I didn’t feel like putting myself through that kind of stress again.  Besides, I still haven’t read The Sick Bag Song.

No one in the audience asked a truly great question this evening either, but Nick Cave did a truly great job of remaining dry and funny as opposed to dry and dour.  Someone asked him about what he said earlier regarding the narrator that “looks a lot like” him, and whether Nick Cave the man is different from Nick Cave the rockstar.  He confirmed, “That just becomes who you are.”

Nick Cave wears fierce suits.  Nick Cave is married to a model.  Nick Cave idolizes Elvis and has not yet quit smoking cigarettes.  This is who he presents to the world, and this is who he is.  Amanda Palmer once wrote a great blog about meeting Nick Cave in a hotel after he had picked up his dry cleaning.  To me, her anecdote authenticates the whole thing.  Nick Cave isn’t being handed a rented suit by a stylist before each show — the suits that transform him from Skinny Australian Guy into Nick Cave are his own Goddamn suits that he drops off at the cleaners.

I wonder how he feels about wire hangers.

More questions went by.  “What’s a movie you saw recently that you loved?”  “I saw that movie ‘Foxcatcher.’  Fucking amazing.”  “How do you feel about music streaming and art no longer being tangible?”  “I have a manager that handles all that.”  “Are there any new bands that you follow?”  “No.”

A young man stood up to ask a question.  He was wearing a red sweatshirt.

“I drove here all the way from Alaska to see you,” he said.  Nick Cave was sweet.  He managed a, “thank you.”  The young man continued, “What I really want is to ask you about Gladiator Part II, but instead I’ll ask you about what you said about being the man versus the mask.
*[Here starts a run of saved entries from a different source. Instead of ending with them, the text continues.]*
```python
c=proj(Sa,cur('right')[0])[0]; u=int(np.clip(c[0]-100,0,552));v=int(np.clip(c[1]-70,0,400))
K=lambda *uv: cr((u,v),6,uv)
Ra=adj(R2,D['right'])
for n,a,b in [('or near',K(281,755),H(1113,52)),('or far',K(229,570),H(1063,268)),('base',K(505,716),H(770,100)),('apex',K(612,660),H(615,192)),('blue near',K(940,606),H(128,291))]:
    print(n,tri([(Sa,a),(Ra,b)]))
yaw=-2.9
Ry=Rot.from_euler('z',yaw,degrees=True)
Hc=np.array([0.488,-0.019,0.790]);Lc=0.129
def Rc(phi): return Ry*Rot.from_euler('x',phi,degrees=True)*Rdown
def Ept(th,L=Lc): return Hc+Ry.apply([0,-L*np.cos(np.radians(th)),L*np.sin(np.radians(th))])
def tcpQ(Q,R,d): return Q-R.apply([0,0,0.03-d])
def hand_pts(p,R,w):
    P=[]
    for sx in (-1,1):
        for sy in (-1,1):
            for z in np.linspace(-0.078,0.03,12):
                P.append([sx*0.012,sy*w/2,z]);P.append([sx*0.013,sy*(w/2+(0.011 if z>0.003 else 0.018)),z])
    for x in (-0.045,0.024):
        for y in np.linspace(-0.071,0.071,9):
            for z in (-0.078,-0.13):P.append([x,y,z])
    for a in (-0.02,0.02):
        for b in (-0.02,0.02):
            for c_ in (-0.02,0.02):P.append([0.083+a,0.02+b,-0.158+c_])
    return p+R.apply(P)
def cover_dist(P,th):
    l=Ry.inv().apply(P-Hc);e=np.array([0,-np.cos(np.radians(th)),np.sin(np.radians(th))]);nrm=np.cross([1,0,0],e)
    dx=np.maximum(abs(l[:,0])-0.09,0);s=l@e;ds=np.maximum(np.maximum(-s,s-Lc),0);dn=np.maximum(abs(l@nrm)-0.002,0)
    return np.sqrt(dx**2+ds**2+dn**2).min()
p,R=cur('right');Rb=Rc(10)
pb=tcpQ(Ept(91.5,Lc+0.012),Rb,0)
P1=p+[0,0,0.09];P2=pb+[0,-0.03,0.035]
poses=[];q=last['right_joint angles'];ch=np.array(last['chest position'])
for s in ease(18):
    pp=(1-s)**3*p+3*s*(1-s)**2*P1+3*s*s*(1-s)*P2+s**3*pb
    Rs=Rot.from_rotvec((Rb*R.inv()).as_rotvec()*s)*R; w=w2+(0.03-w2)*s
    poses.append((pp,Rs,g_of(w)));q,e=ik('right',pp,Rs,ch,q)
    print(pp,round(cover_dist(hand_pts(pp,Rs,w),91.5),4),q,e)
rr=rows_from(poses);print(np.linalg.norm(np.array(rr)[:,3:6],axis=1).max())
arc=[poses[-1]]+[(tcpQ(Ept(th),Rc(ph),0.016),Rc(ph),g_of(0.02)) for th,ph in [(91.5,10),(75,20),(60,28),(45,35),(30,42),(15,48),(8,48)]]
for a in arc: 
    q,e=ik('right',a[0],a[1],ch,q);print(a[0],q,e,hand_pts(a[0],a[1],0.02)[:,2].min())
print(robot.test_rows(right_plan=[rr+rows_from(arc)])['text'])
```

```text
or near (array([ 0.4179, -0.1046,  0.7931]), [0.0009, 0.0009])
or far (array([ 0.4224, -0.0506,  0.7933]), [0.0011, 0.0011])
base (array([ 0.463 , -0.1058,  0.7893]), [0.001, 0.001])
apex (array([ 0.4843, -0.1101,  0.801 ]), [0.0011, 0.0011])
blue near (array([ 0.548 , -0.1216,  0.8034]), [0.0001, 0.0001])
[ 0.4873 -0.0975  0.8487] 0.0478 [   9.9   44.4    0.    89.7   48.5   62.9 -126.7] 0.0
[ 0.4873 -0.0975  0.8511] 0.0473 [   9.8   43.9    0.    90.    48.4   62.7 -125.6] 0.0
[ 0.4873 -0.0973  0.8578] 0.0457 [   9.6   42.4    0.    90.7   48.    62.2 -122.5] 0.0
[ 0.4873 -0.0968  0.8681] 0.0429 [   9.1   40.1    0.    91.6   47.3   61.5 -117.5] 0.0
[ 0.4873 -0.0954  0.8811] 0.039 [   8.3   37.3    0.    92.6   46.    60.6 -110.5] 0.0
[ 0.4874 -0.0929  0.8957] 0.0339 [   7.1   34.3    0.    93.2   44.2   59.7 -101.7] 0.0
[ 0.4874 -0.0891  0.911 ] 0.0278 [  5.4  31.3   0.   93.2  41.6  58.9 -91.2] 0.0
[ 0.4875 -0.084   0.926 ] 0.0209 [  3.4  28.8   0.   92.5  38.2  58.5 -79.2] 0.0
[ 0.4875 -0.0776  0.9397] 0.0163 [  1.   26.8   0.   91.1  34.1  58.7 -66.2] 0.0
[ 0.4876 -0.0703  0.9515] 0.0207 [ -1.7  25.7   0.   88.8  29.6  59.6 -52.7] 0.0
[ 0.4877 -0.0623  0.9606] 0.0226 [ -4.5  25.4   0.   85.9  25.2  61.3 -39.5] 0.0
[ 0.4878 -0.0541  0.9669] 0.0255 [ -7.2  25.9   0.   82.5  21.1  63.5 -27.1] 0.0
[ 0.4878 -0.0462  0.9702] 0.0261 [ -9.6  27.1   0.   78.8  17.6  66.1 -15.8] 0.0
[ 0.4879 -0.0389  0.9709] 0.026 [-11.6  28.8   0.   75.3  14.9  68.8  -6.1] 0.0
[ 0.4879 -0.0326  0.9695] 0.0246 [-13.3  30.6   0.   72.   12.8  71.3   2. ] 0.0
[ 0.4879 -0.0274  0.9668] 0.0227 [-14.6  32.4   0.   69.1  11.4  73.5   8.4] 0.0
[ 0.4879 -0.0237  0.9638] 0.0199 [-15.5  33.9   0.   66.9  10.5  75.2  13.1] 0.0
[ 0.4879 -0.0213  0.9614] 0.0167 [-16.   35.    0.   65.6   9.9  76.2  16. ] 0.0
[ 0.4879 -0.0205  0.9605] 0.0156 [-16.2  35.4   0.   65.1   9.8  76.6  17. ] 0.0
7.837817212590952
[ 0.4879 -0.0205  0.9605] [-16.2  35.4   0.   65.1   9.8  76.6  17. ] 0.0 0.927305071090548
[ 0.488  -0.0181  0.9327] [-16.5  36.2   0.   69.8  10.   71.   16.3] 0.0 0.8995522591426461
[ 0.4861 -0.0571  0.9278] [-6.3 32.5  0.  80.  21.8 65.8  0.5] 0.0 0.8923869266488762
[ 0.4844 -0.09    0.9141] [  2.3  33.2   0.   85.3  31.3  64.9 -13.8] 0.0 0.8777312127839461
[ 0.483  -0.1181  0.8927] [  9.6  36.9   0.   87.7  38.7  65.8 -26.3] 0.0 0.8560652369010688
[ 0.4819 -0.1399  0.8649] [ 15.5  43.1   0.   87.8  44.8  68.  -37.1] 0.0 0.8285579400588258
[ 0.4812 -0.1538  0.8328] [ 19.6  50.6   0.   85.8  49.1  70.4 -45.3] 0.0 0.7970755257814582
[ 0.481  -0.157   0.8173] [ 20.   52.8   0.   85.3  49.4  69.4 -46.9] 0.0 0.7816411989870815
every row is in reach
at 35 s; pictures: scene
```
Does that get difficult? I mean, Tom Waits does it and he does fine with it, but it killed Hemingway.”

Dorky, for sure.  Not only was he asking a question that had already been answered, he also referenced Nick Cave’s fabled failure of a Gladiator Part II screenplay.  I cringed.

Nick Cave didn’t care about any of that.  Instead, he immediately became serious and snapped, “I don’t wanna say anything about Tom Waits.”  The guy tried repeating the question with greater clarity, but Nick Cave cut him off: “I can’t say anything about Tom Waits.  I don’t wanna go there.”

This absolutely fucking alarmed me.  “I don’t wanna go there”?  Go where?  Is Tom Waits a “there” that you cannot go to, Nick Cave?  What’s the T?  Spill it, Nick Cave!

Earlier in the evening, someone had asked Nick Cave why artists “stop growing.”  He said that he didn’t know because things are “different for everyone.”  Could it have been that Nick Cave didn’t want to speak about Tom Waits because he felt he’d be speaking for Tom Waits?  Or did he want to avoid the subject of Tom Waits at all costs because he was afraid of letting loose and tearing Tom Waits apart?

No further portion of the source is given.